DHL collections: A special type of customer service fail

So here’s a new customer service policy.

I had an expensive widget break down – a heavy widget.  So I sought help from the manufacturer who says “okay, we’ll repair it – and we’ll have someone collect it from you”.  Great.

So a couple of days later a DHL shipping label and a box arrive.  Dutifully, I put the widget in the box, then printed and attach shipping label to said box, waiting for courier to turn up.

Here’s where the wheels fall off the process:

Part of the process of the manufacturer booking the collection means that a weight for the package is printed on the shipping label. BUT: that data does not get transferred to the courier in the booking process.

So what happens is, the driver turns up, takes one look at the package and the weight, then says something like “too heavy. Someone will come round tomorrow”.  Except that nobody in our office remembers anyone doing that and the first I knew about it was a phone call that came in late yesterday to tell me what had happened.

So, rather than just calling me or a colleague to help with getting the heavy parcel into the van (about a 5 min job), they instead drive off to the next location, call it into base as too heavy, have someone call me to explain the situation, rebook after I get (hopefully not too) annoyed at them and insist it was picked up same-day, then someone else fails to turn up to do that job, then I end up spending most of my day trying to talk to someone about why things failed and how the heck we’re gonna get this thing outta my office today.  About 8 man-hours lost, along with lots more CO2 and a complaint made against a driver for not turning up.

Think it’s time DHL and other couriers get their act together to stop us wasting so much of our lives – and obvious flaws as crucial information not being fed through the data chain such as size and weight of the package really does need fixing. Surely this whole saga is costing DHL far more to sort out than it has me so far?

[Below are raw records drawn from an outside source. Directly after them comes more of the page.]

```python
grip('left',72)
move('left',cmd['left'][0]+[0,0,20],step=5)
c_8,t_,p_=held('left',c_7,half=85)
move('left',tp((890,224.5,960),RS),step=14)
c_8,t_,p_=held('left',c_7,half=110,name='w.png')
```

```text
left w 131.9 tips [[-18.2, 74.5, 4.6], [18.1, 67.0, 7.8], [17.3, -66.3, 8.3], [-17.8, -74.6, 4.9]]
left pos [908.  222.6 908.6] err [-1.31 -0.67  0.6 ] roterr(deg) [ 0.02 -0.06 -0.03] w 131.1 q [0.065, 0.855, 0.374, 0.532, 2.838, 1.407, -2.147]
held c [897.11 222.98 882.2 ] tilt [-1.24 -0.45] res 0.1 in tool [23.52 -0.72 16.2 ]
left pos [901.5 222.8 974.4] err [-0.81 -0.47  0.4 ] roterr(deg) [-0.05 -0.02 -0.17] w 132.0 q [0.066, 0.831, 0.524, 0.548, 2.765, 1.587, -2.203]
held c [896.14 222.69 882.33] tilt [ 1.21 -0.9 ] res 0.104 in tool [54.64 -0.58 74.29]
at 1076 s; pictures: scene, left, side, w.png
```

One thought on “DHL collections: A special type of customer service fail

  1. The modern world is growing at a rapid pace. 30 years ago, no one even knew what the Internet was, and few people had access to a computer. In todays world the internet technology has revolutionised the way that we spend our time, from internet TV to internet shopping and on-line games. A lot of the shopping we do can be completed online and paid for from the comfort of our own home, and the choice of products and suppliers is endless, we can now place an order with a supplier on the internet, pay for it and have it delivered the next day, Next day parcel delivery from internet shopping has now become a way of life, and is taking over from the traditional high street, with no parking problems and no walking around in the rain,
    With the internet has also come the demise of the “Yellow Pages” no longer do we look in the “Yellow Pages” for services or products, we just go to a search engine like “Google” enter the product or service we require and we get a list of may be 1,000,000 suppliers from all over the world, with each supplier providing us with prices, descriptions and images of the products and giving us a much wider range of choice than we would have had 30 years ago.